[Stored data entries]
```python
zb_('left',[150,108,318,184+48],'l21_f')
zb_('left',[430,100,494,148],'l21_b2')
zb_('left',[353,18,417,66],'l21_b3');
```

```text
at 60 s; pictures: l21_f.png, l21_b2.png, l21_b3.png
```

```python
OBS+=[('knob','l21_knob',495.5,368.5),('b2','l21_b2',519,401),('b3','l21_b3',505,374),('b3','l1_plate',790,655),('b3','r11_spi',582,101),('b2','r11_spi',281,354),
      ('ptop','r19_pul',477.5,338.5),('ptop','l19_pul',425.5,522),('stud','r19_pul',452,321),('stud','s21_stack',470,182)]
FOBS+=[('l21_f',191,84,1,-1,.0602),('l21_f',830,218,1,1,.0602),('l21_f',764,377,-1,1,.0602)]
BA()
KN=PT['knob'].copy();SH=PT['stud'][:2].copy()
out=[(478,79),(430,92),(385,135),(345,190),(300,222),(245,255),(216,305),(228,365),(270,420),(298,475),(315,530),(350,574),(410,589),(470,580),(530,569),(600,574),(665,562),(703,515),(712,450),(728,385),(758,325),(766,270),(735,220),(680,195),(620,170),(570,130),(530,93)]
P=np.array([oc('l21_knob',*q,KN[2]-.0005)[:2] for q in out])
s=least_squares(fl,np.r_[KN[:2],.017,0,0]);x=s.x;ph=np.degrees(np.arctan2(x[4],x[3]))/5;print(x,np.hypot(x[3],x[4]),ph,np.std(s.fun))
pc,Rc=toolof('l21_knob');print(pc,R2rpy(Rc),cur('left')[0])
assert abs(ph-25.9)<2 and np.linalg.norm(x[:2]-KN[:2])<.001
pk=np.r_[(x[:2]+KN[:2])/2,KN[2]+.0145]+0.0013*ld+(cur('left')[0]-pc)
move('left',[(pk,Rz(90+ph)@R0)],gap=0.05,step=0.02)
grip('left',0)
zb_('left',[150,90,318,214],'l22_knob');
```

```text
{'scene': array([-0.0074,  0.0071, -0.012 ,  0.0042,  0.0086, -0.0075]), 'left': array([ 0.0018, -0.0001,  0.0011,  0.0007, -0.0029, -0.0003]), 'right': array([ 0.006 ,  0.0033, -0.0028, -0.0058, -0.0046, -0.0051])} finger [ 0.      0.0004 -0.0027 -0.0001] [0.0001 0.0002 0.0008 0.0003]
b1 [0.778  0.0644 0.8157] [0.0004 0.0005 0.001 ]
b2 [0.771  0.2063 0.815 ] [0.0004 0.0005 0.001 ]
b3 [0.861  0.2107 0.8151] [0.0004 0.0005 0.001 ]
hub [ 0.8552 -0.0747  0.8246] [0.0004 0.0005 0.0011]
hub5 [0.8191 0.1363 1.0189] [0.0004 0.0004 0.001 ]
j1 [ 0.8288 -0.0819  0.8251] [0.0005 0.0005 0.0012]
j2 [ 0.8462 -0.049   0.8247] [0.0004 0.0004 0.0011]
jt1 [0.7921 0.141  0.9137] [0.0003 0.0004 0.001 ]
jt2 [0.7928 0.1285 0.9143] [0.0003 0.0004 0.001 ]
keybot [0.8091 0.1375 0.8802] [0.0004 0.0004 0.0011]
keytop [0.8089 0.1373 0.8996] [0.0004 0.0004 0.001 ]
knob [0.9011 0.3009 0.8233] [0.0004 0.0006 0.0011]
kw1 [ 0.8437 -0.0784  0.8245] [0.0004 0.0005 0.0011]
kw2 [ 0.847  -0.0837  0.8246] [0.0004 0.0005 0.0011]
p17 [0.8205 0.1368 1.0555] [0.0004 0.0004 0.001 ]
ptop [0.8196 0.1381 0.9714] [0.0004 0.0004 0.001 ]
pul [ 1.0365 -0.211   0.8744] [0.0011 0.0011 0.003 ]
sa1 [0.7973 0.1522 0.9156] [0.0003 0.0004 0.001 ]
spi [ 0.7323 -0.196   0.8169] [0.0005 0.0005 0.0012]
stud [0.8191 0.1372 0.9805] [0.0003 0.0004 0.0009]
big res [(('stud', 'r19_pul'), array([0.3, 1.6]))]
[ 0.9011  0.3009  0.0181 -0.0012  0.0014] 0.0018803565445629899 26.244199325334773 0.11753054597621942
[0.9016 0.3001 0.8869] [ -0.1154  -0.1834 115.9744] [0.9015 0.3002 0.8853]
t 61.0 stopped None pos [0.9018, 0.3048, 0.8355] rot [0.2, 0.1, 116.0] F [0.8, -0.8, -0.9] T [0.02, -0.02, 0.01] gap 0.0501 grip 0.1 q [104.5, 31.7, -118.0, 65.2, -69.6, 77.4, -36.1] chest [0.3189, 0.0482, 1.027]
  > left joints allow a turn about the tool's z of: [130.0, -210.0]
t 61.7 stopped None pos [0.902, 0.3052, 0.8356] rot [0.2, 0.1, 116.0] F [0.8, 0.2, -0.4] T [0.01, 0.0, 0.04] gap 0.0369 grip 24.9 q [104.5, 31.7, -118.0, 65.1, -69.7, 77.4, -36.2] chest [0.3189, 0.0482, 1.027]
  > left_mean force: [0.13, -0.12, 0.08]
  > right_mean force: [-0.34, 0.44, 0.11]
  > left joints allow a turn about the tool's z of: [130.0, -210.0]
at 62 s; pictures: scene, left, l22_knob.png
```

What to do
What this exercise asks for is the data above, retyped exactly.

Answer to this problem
```python
zb_('left',[150,108,318,184+48],'l21_f')
zb_('left',[430,100,494,148],'l21_b2')
zb_('left',[353,18,417,66],'l21_b3');
```

```text
at 60 s; pictures: l21_f.png, l21_b2.png, l21_b3.png
```

```python
OBS+=[('knob','l21_knob',495.5,368.5),('b2','l21_b2',519,401),('b3','l21_b3',505,374),('b3','l1_plate',790,655),('b3','r11_spi',582,101),('b2','r11_spi',281,354),
      ('ptop','r19_pul',477.5,338.5),('ptop','l19_pul',425.5,522),('stud','r19_pul',452,321),('stud','s21_stack',470,182)]
FOBS+=[('l21_f',191,84,1,-1,.0602),('l21_f',830,218,1,1,.0602),('l21_f',764,377,-1,1,.0602)]
BA()
KN=PT['knob'].copy();SH=PT['stud'][:2].copy()
out=[(478,79),(430,92),(385,135),(345,190),(300,222),(245,255),(216,305),(228,365),(270,420),(298,475),(315,530),(350,574),(410,589),(470,580),(530,569),(600,574),(665,562),(703,515),(712,450),(728,385),(758,325),(766,270),(735,220),(680,195),(620,170),(570,130),(530,93)]
P=np.array([oc('l21_knob',*q,KN[2]-.0005)[:2] for q in out])
s=least_squares(fl,np.r_[KN[:2],.017,0,0]);x=s.x;ph=np.degrees(np.arctan2(x[4],x[3]))/5;print(x,np.hypot(x[3],x[4]),ph,np.std(s.fun))
pc,Rc=toolof('l21_knob');print(pc,R2rpy(Rc),cur('left')[0])
assert abs(ph-25.9)<2 and np.linalg.norm(x[:2]-KN[:2])<.001
pk=np.r_[(x[:2]+KN[:2])/2,KN[2]+.0145]+0.0013*ld+(cur('left')[0]-pc)
move('left',[(pk,Rz(90+ph)@R0)],gap=0.05,step=0.02)
grip('left',0)
zb_('left',[150,90,318,214],'l22_knob');
```

```text
{'scene': array([-0.0074,  0.0071, -0.012 ,  0.0042,  0.0086, -0.0075]), 'left': array([ 0.0018, -0.0001,  0.0011,  0.0007, -0.0029, -0.0003]), 'right': array([ 0.006 ,  0.0033, -0.0028, -0.0058, -0.0046, -0.0051])} finger [ 0.      0.0004 -0.0027 -0.0001] [0.0001 0.0002 0.0008 0.0003]
b1 [0.778  0.0644 0.8157] [0.0004 0.0005 0.001 ]
b2 [0.771  0.2063 0.815 ] [0.0004 0.0005 0.001 ]
b3 [0.861  0.2107 0.8151] [0.0004 0.0005 0.001 ]
hub [ 0.8552 -0.0747  0.8246] [0.0004 0.0005 0.0011]
hub5 [0.8191 0.1363 1.0189] [0.0004 0.0004 0.001 ]
j1 [ 0.8288 -0.0819  0.8251] [0.0005 0.0005 0.0012]
j2 [ 0.8462 -0.049   0.8247] [0.0004 0.0004 0.0011]
jt1 [0.7921 0.141  0.9137] [0.0003 0.0004 0.001 ]
jt2 [0.7928 0.1285 0.9143] [0.0003 0.0004 0.001 ]
keybot [0.8091 0.1375 0.8802] [0.0004 0.0004 0.0011]
keytop [0.8089 0.1373 0.8996] [0.0004 0.0004 0.001 ]
knob [0.9011 0.3009 0.8233] [0.0004 0.0006 0.0011]
kw1 [ 0.8437 -0.0784  0.8245] [0.0004 0.0005 0.0011]
kw2 [ 0.847  -0.0837  0.8246] [0.0004 0.0005 0.0011]
p17 [0.8205 0.1368 1.0555] [0.0004 0.0004 0.001 ]
ptop [0.8196 0.1381 0.9714] [0.0004 0.0004 0.001 ]
pul [ 1.0365 -0.211   0.8744] [0.0011 0.0011 0.003 ]
sa1 [0.7973 0.1522 0.9156] [0.0003 0.0004 0.001 ]
spi [ 0.7323 -0.196   0.8169] [0.0005 0.0005 0.0012]
stud [0.8191 0.1372 0.9805] [0.0003 0.0004 0.0009]
big res [(('stud', 'r19_pul'), array([0.3, 1.6]))]
[ 0.9011  0.3009  0.0181 -0.0012  0.0014] 0.0018803565445629899 26.244199325334773 0.11753054597621942
[0.9016 0.3001 0.8869] [ -0.1154  -0.1834 115.9744] [0.9015 0.3002 0.8853]
t 61.0 stopped None pos [0.9018, 0.3048, 0.8355] rot [0.2, 0.1, 116.0] F [0.8, -0.8, -0.9] T [0.02, -0.02, 0.01] gap 0.0501 grip 0.1 q [104.5, 31.7, -118.0, 65.2, -69.6, 77.4, -36.1] chest [0.3189, 0.0482, 1.027]
  > left joints allow a turn about the tool's z of: [130.0, -210.0]
t 61.7 stopped None pos [0.902, 0.3052, 0.8356] rot [0.2, 0.1, 116.0] F [0.8, 0.2, -0.4] T [0.01, 0.0, 0.04] gap 0.0369 grip 24.9 q [104.5, 31.7, -118.0, 65.1, -69.7, 77.4, -36.2] chest [0.3189, 0.0482, 1.027]
  > left_mean force: [0.13, -0.12, 0.08]
  > right_mean force: [-0.34, 0.44, 0.11]
  > left joints allow a turn about the tool's z of: [130.0, -210.0]
at 62 s; pictures: scene, left, l22_knob.png
```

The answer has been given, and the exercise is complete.